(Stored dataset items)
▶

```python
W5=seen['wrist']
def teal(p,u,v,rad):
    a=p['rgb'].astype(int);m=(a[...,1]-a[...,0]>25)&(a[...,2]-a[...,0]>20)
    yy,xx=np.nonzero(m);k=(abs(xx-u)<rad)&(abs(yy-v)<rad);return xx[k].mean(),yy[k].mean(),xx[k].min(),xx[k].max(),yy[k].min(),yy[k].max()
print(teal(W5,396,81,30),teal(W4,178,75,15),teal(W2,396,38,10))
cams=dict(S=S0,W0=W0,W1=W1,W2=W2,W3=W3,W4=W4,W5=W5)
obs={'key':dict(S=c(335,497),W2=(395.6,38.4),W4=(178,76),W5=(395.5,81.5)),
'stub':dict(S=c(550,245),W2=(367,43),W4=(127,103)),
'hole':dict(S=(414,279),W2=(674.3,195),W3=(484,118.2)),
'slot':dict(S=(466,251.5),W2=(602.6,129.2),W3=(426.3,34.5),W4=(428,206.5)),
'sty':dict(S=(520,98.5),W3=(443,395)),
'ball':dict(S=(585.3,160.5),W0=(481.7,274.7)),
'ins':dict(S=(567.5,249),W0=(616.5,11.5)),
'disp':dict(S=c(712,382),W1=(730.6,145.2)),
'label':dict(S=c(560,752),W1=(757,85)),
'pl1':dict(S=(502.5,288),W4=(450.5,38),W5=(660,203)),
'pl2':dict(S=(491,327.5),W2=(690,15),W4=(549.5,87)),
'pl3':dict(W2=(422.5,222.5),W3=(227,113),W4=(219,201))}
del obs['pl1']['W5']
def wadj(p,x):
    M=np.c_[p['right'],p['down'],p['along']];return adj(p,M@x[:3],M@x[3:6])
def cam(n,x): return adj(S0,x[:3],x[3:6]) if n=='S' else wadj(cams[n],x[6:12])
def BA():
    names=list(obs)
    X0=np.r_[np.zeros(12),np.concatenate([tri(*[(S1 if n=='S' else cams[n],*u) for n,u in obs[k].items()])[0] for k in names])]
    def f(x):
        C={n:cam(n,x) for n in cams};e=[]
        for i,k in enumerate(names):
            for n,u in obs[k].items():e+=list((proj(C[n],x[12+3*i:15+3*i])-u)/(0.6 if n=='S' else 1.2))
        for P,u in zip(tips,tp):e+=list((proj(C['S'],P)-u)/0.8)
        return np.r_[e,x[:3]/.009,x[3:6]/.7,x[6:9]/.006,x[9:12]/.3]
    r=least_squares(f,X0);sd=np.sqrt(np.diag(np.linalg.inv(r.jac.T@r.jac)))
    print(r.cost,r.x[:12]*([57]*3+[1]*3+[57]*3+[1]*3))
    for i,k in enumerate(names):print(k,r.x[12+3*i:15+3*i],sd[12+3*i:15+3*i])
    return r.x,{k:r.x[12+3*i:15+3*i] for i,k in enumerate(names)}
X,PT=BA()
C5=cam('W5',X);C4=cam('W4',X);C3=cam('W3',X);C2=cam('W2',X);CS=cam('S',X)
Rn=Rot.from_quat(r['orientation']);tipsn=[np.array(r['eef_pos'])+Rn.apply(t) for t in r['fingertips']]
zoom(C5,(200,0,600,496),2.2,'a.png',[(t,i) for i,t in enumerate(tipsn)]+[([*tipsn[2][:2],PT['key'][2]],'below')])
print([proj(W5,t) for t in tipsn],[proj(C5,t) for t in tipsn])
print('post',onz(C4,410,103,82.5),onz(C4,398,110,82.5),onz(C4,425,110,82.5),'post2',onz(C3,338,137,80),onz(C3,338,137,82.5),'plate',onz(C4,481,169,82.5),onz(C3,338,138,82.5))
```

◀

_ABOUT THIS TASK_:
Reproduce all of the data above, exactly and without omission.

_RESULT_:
```python
W5=seen['wrist']
def teal(p,u,v,rad):
    a=p['rgb'].astype(int);m=(a[...,1]-a[...,0]>25)&(a[...,2]-a[...,0]>20)
    yy,xx=np.nonzero(m);k=(abs(xx-u)<rad)&(abs(yy-v)<rad);return xx[k].mean(),yy[k].mean(),xx[k].min(),xx[k].max(),yy[k].min(),yy[k].max()
print(teal(W5,396,81,30),teal(W4,178,75,15),teal(W2,396,38,10))
cams=dict(S=S0,W0=W0,W1=W1,W2=W2,W3=W3,W4=W4,W5=W5)
obs={'key':dict(S=c(335,497),W2=(395.6,38.4),W4=(178,76),W5=(395.5,81.5)),
'stub':dict(S=c(550,245),W2=(367,43),W4=(127,103)),
'hole':dict(S=(414,279),W2=(674.3,195),W3=(484,118.2)),
'slot':dict(S=(466,251.5),W2=(602.6,129.2),W3=(426.3,34.5),W4=(428,206.5)),
'sty':dict(S=(520,98.5),W3=(443,395)),
'ball':dict(S=(585.3,160.5),W0=(481.7,274.7)),
'ins':dict(S=(567.5,249),W0=(616.5,11.5)),
'disp':dict(S=c(712,382),W1=(730.6,145.2)),
'label':dict(S=c(560,752),W1=(757,85)),
'pl1':dict(S=(502.5,288),W4=(450.5,38),W5=(660,203)),
'pl2':dict(S=(491,327.5),W2=(690,15),W4=(549.5,87)),
'pl3':dict(W2=(422.5,222.5),W3=(227,113),W4=(219,201))}
del obs['pl1']['W5']
def wadj(p,x):
    M=np.c_[p['right'],p['down'],p['along']];return adj(p,M@x[:3],M@x[3:6])
def cam(n,x): return adj(S0,x[:3],x[3:6]) if n=='S' else wadj(cams[n],x[6:12])
def BA():
    names=list(obs)
    X0=np.r_[np.zeros(12),np.concatenate([tri(*[(S1 if n=='S' else cams[n],*u) for n,u in obs[k].items()])[0] for k in names])]
    def f(x):
        C={n:cam(n,x) for n in cams};e=[]
        for i,k in enumerate(names):
            for n,u in obs[k].items():e+=list((proj(C[n],x[12+3*i:15+3*i])-u)/(0.6 if n=='S' else 1.2))
        for P,u in zip(tips,tp):e+=list((proj(C['S'],P)-u)/0.8)
        return np.r_[e,x[:3]/.009,x[3:6]/.7,x[6:9]/.006,x[9:12]/.3]
    r=least_squares(f,X0);sd=np.sqrt(np.diag(np.linalg.inv(r.jac.T@r.jac)))
    print(r.cost,r.x[:12]*([57]*3+[1]*3+[57]*3+[1]*3))
    for i,k in enumerate(names):print(k,r.x[12+3*i:15+3*i],sd[12+3*i:15+3*i])
    return r.x,{k:r.x[12+3*i:15+3*i] for i,k in enumerate(names)}
X,PT=BA()
C5=cam('W5',X);C4=cam('W4',X);C3=cam('W3',X);C2=cam('W2',X);CS=cam('S',X)
Rn=Rot.from_quat(r['orientation']);tipsn=[np.array(r['eef_pos'])+Rn.apply(t) for t in r['fingertips']]
zoom(C5,(200,0,600,496),2.2,'a.png',[(t,i) for i,t in enumerate(tipsn)]+[([*tipsn[2][:2],PT['key'][2]],'below')])
print([proj(W5,t) for t in tipsn],[proj(C5,t) for t in tipsn])
print('post',onz(C4,410,103,82.5),onz(C4,398,110,82.5),onz(C4,425,110,82.5),'post2',onz(C3,338,137,80),onz(C3,338,137,82.5),'plate',onz(C4,481,169,82.5),onz(C3,338,138,82.5))
```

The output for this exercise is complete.